The registry really is implemented in the kernel ? The fact that it is used by the kernel early in boot does not mean it is linked to the kernel. Well, it depends what you mean bu kernel, then. /etc is used early in the booting process (to know which driver to load/not load, for example), and it has nothing to do with the kernel.

[q]
The registry is essentially a specialized filesystem. So it's a single point of failure inasmuch as a filesystem is a single point of failure.


But that's exactly what's bad with the implementation: (a fs) means that the configuration became a single point of failure. Also, having to reimplement all this as a fs is kind of stupid: why not using the FS for this ? This gives you more fine grained control (ACL are per key, right ?), but I fail to see how this is useful. This has never been useful on any other OS (and


I'd say the registry implementation is not so horrible.


The fact that it is not documented (applications put way too many things in there and cannot work when it is not there anymore; arguably not the fault of MS here, at least not directly), keeps growing is enough for me to say the implementation is quite horrible.

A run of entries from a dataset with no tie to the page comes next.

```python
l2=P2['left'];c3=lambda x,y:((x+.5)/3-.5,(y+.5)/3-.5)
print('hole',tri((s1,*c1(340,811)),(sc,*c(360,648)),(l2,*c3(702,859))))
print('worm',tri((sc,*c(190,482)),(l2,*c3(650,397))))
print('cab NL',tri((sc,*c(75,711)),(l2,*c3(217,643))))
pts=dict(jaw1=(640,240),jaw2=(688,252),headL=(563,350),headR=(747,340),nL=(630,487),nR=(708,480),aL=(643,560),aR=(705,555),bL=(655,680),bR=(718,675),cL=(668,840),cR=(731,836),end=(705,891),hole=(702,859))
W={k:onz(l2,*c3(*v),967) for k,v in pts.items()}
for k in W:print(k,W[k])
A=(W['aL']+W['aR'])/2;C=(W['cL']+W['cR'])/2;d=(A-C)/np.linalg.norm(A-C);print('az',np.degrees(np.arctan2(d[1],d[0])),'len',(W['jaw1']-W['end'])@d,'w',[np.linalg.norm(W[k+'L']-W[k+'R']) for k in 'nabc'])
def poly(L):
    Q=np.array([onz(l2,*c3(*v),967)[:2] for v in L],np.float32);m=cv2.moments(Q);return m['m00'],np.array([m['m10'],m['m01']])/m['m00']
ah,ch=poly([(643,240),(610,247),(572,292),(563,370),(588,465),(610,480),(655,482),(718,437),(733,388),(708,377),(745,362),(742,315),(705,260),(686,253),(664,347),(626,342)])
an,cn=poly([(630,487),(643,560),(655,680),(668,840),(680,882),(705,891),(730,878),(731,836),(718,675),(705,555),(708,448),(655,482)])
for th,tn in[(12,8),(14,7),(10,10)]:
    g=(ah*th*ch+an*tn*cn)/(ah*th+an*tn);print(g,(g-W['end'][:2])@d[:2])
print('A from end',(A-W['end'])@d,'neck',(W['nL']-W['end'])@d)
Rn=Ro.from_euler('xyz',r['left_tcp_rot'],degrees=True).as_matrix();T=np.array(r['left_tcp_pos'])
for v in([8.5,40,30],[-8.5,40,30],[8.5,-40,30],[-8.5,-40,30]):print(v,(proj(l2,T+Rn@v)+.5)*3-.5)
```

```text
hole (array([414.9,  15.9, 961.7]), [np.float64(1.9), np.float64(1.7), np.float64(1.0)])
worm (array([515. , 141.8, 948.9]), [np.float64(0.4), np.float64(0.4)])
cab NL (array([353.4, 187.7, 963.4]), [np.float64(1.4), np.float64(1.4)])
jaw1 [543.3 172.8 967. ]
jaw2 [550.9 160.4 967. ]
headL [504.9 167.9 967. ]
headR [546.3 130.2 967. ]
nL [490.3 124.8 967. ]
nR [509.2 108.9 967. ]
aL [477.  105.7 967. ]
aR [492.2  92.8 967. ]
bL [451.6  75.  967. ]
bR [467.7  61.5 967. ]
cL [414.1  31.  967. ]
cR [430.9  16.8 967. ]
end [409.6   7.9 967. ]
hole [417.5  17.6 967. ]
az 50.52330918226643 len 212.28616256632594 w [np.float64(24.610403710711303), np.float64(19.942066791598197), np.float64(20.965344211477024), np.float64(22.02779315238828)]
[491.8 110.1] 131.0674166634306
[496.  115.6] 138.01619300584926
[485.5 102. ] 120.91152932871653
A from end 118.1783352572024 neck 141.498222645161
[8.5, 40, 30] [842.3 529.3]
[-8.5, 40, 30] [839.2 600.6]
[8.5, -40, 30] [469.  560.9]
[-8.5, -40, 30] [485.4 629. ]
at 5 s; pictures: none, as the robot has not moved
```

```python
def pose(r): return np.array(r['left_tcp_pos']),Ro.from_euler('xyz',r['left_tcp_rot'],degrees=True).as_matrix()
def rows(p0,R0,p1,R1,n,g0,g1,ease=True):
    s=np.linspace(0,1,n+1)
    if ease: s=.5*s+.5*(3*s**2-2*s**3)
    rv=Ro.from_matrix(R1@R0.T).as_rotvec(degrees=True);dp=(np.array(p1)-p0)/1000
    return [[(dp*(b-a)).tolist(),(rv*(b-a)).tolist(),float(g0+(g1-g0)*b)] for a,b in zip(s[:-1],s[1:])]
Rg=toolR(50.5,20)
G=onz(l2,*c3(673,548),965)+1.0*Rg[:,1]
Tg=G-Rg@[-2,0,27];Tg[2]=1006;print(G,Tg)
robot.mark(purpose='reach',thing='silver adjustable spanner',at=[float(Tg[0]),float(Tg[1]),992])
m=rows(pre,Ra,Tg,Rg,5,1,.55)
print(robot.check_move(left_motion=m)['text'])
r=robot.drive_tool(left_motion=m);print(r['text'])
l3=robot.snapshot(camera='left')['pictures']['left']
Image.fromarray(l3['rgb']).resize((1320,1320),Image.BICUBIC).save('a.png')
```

Have you had any specific problems with the NT registry?


All the time when I have to use windows to build software for windows. In particular, uninstalling an application always leave garbage in the registry, which is annoying when you install a new version of the same software (visual studio comes to mind: install visual studio 9 and 8 has still keys there, which confuses many softwares).

And it also means it does not work at all to reinstall the OS without reinstalling all the applications, even if they are still there: all the path informations about the software are again in the registry, which means nothing is self contained.